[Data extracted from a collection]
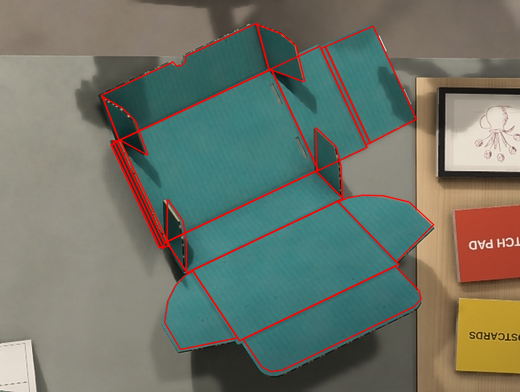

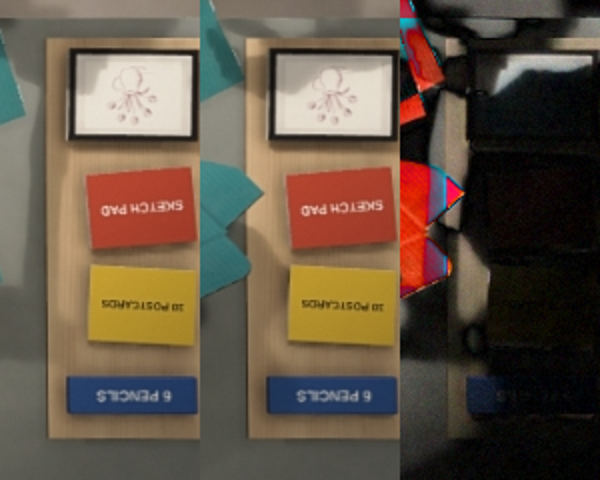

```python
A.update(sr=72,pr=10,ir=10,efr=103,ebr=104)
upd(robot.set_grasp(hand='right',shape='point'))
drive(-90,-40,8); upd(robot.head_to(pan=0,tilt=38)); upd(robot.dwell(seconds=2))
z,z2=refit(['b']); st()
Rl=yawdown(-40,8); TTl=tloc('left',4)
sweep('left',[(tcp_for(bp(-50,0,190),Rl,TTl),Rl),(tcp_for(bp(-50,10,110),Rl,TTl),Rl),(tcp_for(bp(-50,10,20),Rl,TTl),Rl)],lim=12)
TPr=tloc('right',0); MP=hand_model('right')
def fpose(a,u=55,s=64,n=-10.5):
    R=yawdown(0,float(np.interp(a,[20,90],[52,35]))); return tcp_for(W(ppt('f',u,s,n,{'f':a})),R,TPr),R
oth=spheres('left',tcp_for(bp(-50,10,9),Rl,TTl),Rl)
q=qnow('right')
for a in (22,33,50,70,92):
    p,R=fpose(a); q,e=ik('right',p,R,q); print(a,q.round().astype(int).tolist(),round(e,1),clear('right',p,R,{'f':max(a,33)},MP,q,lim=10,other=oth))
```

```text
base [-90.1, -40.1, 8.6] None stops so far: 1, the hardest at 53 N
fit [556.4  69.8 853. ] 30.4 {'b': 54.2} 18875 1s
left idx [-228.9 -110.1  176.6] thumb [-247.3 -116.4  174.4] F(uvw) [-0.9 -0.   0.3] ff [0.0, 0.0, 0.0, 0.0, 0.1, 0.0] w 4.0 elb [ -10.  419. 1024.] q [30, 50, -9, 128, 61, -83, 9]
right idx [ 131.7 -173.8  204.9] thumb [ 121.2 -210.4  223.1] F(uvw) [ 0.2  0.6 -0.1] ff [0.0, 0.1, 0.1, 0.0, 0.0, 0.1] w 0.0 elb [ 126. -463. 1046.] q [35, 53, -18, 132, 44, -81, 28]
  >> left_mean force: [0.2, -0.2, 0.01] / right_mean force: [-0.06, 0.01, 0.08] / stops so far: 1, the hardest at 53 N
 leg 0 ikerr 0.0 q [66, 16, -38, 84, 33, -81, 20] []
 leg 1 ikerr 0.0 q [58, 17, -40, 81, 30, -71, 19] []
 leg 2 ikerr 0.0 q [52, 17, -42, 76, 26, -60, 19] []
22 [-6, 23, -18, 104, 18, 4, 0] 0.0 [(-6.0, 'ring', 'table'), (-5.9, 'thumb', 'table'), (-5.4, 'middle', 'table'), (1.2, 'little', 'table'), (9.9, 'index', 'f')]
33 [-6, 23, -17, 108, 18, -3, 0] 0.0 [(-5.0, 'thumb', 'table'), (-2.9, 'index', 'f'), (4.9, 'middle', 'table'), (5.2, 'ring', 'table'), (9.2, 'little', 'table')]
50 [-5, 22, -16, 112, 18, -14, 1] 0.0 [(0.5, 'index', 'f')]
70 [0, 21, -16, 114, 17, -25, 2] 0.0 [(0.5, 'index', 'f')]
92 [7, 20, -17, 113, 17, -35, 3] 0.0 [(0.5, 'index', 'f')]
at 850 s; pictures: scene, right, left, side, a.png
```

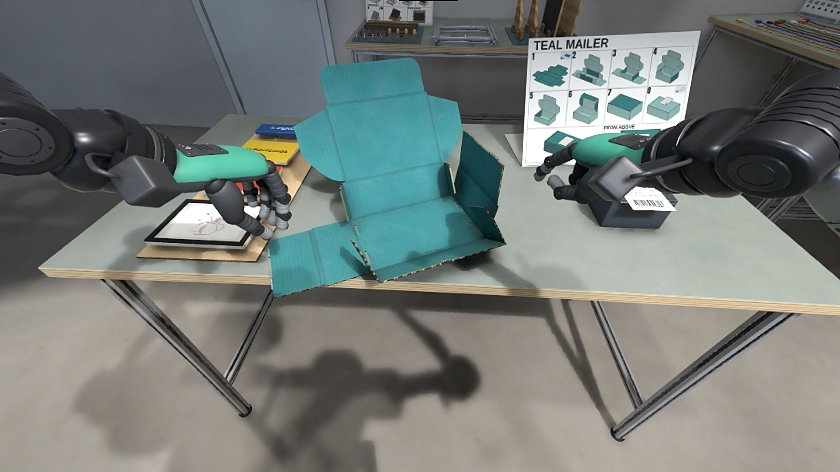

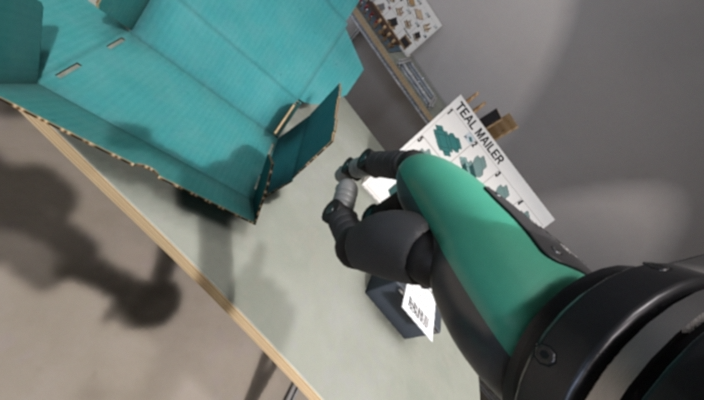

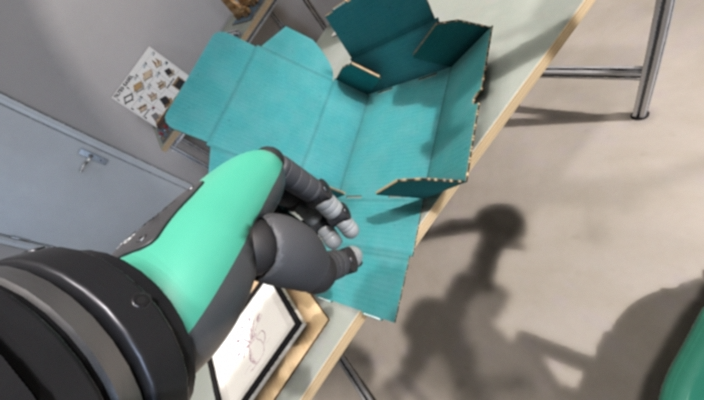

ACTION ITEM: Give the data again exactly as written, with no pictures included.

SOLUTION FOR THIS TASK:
```python
A.update(sr=72,pr=10,ir=10,efr=103,ebr=104)
upd(robot.set_grasp(hand='right',shape='point'))
drive(-90,-40,8); upd(robot.head_to(pan=0,tilt=38)); upd(robot.dwell(seconds=2))
z,z2=refit(['b']); st()
Rl=yawdown(-40,8); TTl=tloc('left',4)
sweep('left',[(tcp_for(bp(-50,0,190),Rl,TTl),Rl),(tcp_for(bp(-50,10,110),Rl,TTl),Rl),(tcp_for(bp(-50,10,20),Rl,TTl),Rl)],lim=12)
TPr=tloc('right',0); MP=hand_model('right')
def fpose(a,u=55,s=64,n=-10.5):
    R=yawdown(0,float(np.interp(a,[20,90],[52,35]))); return tcp_for(W(ppt('f',u,s,n,{'f':a})),R,TPr),R
oth=spheres('left',tcp_for(bp(-50,10,9),Rl,TTl),Rl)
q=qnow('right')
for a in (22,33,50,70,92):
    p,R=fpose(a); q,e=ik('right',p,R,q); print(a,q.round().astype(int).tolist(),round(e,1),clear('right',p,R,{'f':max(a,33)},MP,q,lim=10,other=oth))
```

```text
base [-90.1, -40.1, 8.6] None stops so far: 1, the hardest at 53 N
fit [556.4  69.8 853. ] 30.4 {'b': 54.2} 18875 1s
left idx [-228.9 -110.1  176.6] thumb [-247.3 -116.4  174.4] F(uvw) [-0.9 -0.   0.3] ff [0.0, 0.0, 0.0, 0.0, 0.1, 0.0] w 4.0 elb [ -10.  419. 1024.] q [30, 50, -9, 128, 61, -83, 9]
right idx [ 131.7 -173.8  204.9] thumb [ 121.2 -210.4  223.1] F(uvw) [ 0.2  0.6 -0.1] ff [0.0, 0.1, 0.1, 0.0, 0.0, 0.1] w 0.0 elb [ 126. -463. 1046.] q [35, 53, -18, 132, 44, -81, 28]
  >> left_mean force: [0.2, -0.2, 0.01] / right_mean force: [-0.06, 0.01, 0.08] / stops so far: 1, the hardest at 53 N
 leg 0 ikerr 0.0 q [66, 16, -38, 84, 33, -81, 20] []
 leg 1 ikerr 0.0 q [58, 17, -40, 81, 30, -71, 19] []
 leg 2 ikerr 0.0 q [52, 17, -42, 76, 26, -60, 19] []
22 [-6, 23, -18, 104, 18, 4, 0] 0.0 [(-6.0, 'ring', 'table'), (-5.9, 'thumb', 'table'), (-5.4, 'middle', 'table'), (1.2, 'little', 'table'), (9.9, 'index', 'f')]
33 [-6, 23, -17, 108, 18, -3, 0] 0.0 [(-5.0, 'thumb', 'table'), (-2.9, 'index', 'f'), (4.9, 'middle', 'table'), (5.2, 'ring', 'table'), (9.2, 'little', 'table')]
50 [-5, 22, -16, 112, 18, -14, 1] 0.0 [(0.5, 'index', 'f')]
70 [0, 21, -16, 114, 17, -25, 2] 0.0 [(0.5, 'index', 'f')]
92 [7, 20, -17, 113, 17, -35, 3] 0.0 [(0.5, 'index', 'f')]
at 850 s; pictures: scene, right, left, side, a.png
```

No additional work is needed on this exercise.